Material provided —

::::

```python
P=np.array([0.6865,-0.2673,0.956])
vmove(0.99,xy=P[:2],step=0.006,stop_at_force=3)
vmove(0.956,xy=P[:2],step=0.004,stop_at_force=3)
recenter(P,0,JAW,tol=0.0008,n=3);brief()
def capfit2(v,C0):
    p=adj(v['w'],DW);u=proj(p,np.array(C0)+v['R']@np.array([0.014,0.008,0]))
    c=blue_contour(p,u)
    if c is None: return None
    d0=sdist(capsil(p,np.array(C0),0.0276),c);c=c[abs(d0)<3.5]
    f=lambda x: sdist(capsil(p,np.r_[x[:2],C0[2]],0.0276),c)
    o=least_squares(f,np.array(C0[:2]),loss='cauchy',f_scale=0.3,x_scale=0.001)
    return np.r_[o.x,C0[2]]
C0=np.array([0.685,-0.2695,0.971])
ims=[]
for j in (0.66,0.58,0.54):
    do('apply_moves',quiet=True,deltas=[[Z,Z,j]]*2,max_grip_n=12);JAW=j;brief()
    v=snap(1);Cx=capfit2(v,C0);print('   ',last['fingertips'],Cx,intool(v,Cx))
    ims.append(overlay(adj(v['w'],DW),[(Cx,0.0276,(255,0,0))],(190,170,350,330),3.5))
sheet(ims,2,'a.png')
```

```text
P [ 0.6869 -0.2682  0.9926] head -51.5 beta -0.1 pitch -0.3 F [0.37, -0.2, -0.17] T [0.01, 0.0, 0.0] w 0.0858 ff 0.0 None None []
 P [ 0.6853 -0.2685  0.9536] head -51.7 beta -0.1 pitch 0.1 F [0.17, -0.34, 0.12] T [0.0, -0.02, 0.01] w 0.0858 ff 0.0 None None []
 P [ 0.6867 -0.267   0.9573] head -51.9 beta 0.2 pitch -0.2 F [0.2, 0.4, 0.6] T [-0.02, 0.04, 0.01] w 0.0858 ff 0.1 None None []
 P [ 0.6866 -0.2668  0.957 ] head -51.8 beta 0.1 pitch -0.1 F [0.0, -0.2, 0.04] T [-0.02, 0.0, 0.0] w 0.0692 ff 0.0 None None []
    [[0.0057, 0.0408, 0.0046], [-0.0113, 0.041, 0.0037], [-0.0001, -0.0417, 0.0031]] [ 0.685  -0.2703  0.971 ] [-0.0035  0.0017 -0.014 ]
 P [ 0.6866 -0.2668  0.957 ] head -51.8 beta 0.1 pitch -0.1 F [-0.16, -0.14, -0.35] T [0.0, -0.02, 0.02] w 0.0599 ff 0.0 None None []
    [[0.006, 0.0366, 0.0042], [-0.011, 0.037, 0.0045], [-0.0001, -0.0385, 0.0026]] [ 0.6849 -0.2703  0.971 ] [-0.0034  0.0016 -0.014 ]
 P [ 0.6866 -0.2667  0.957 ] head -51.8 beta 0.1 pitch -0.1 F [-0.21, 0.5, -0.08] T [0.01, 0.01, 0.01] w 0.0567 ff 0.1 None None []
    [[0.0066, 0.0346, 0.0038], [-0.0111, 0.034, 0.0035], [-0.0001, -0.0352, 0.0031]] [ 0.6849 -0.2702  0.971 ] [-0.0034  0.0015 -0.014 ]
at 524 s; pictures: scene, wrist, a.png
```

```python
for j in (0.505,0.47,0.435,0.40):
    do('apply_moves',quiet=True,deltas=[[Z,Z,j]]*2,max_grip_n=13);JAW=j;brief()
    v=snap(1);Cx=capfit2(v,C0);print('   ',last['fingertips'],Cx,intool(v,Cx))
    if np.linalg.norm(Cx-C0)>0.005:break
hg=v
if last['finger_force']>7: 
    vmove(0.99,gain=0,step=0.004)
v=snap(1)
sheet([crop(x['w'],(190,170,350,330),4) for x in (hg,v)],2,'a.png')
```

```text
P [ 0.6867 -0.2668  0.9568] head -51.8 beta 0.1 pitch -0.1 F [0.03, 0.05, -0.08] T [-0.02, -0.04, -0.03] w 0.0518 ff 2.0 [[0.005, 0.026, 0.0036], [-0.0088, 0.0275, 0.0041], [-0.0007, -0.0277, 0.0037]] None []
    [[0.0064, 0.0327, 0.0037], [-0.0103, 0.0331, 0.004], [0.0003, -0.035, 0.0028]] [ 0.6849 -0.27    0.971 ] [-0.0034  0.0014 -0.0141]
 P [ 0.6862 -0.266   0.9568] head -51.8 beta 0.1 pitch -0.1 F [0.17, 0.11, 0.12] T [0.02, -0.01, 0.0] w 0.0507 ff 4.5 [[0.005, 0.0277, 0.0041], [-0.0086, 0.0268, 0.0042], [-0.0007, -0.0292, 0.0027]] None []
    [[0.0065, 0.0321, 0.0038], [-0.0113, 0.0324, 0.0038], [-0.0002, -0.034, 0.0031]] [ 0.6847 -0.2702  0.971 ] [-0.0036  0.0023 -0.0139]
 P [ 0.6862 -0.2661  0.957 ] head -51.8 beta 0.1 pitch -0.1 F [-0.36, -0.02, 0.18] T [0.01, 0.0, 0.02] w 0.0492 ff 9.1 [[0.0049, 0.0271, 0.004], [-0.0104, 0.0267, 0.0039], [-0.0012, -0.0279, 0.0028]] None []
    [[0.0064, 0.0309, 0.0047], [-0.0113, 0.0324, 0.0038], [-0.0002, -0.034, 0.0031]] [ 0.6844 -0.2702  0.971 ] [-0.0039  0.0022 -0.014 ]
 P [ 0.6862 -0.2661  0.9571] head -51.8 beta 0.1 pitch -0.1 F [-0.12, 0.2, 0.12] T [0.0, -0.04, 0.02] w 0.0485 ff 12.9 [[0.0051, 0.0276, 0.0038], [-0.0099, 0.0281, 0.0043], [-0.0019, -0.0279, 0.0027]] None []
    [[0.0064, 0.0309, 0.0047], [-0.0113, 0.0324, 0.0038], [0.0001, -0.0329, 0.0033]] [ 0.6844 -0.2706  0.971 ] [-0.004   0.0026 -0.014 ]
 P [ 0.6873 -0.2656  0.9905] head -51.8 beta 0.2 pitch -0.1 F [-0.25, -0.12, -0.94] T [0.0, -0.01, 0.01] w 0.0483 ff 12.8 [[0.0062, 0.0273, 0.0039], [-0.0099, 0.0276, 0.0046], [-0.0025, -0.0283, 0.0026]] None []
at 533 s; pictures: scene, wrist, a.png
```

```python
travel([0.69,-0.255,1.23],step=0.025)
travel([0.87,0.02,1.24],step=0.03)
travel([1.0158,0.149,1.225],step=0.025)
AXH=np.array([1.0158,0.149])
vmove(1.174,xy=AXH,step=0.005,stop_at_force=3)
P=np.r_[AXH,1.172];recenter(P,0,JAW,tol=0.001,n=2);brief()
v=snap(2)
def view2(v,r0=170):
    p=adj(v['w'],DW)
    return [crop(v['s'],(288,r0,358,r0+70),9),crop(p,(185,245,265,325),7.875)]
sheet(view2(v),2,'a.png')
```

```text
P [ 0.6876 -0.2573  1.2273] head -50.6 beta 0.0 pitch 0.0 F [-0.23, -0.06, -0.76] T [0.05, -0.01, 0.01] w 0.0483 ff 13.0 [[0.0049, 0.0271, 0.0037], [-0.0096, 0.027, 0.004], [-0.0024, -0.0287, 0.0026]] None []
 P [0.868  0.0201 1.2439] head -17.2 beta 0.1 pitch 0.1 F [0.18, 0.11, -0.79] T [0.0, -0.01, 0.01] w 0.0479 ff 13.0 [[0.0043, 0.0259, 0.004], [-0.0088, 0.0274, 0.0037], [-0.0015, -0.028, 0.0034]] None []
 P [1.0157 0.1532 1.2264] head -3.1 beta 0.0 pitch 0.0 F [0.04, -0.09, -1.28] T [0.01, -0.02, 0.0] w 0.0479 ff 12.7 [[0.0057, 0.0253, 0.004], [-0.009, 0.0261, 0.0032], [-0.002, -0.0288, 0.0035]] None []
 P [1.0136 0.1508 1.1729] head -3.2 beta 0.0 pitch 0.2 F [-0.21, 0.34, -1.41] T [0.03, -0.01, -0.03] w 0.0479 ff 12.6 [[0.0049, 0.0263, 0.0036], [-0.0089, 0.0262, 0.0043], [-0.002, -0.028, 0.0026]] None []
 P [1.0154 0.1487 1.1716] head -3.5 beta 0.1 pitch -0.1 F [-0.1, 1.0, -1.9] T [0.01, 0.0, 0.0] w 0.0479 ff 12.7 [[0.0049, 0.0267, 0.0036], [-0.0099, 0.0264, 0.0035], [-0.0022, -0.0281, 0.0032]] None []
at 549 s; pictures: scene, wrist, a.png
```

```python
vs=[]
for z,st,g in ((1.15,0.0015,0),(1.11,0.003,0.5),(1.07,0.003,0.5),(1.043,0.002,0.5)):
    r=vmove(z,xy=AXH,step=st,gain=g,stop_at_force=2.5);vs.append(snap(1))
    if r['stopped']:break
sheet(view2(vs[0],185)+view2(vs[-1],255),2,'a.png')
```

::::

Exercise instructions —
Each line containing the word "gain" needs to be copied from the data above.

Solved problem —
    vmove(0.99,gain=0,step=0.004)
    r=vmove(z,xy=AXH,step=st,gain=g,stop_at_force=2.5);vs.append(snap(1))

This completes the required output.